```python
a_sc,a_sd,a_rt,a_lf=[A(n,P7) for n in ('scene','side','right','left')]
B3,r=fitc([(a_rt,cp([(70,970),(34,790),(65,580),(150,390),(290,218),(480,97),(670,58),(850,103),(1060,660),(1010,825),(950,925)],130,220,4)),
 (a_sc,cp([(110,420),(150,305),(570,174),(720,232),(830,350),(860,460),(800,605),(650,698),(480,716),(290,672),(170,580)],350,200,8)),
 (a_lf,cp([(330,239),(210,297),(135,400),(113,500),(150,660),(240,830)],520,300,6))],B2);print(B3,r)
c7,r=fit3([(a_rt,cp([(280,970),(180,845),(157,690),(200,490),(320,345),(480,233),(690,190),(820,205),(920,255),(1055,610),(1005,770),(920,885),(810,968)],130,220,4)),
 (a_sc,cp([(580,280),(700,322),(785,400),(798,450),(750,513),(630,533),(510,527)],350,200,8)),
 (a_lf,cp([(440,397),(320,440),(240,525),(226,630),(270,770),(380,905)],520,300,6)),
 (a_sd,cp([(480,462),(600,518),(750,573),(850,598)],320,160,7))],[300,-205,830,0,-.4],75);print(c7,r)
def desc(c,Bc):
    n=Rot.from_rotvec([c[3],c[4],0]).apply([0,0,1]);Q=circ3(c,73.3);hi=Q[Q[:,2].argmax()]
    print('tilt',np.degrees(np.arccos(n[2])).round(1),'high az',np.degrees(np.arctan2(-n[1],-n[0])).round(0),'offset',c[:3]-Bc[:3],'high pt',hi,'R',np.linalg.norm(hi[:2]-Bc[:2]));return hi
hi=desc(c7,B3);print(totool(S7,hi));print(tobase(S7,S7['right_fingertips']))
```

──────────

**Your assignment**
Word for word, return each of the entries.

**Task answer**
```python
a_sc,a_sd,a_rt,a_lf=[A(n,P7) for n in ('scene','side','right','left')]
B3,r=fitc([(a_rt,cp([(70,970),(34,790),(65,580),(150,390),(290,218),(480,97),(670,58),(850,103),(1060,660),(1010,825),(950,925)],130,220,4)),
 (a_sc,cp([(110,420),(150,305),(570,174),(720,232),(830,350),(860,460),(800,605),(650,698),(480,716),(290,672),(170,580)],350,200,8)),
 (a_lf,cp([(330,239),(210,297),(135,400),(113,500),(150,660),(240,830)],520,300,6))],B2);print(B3,r)
c7,r=fit3([(a_rt,cp([(280,970),(180,845),(157,690),(200,490),(320,345),(480,233),(690,190),(820,205),(920,255),(1055,610),(1005,770),(920,885),(810,968)],130,220,4)),
 (a_sc,cp([(580,280),(700,322),(785,400),(798,450),(750,513),(630,533),(510,527)],350,200,8)),
 (a_lf,cp([(440,397),(320,440),(240,525),(226,630),(270,770),(380,905)],520,300,6)),
 (a_sd,cp([(480,462),(600,518),(750,573),(850,598)],320,160,7))],[300,-205,830,0,-.4],75);print(c7,r)
def desc(c,Bc):
    n=Rot.from_rotvec([c[3],c[4],0]).apply([0,0,1]);Q=circ3(c,73.3);hi=Q[Q[:,2].argmax()]
    print('tilt',np.degrees(np.arccos(n[2])).round(1),'high az',np.degrees(np.arctan2(-n[1],-n[0])).round(0),'offset',c[:3]-Bc[:3],'high pt',hi,'R',np.linalg.norm(hi[:2]-Bc[:2]));return hi
hi=desc(c7,B3);print(totool(S7,hi));print(tobase(S7,S7['right_fingertips']))
```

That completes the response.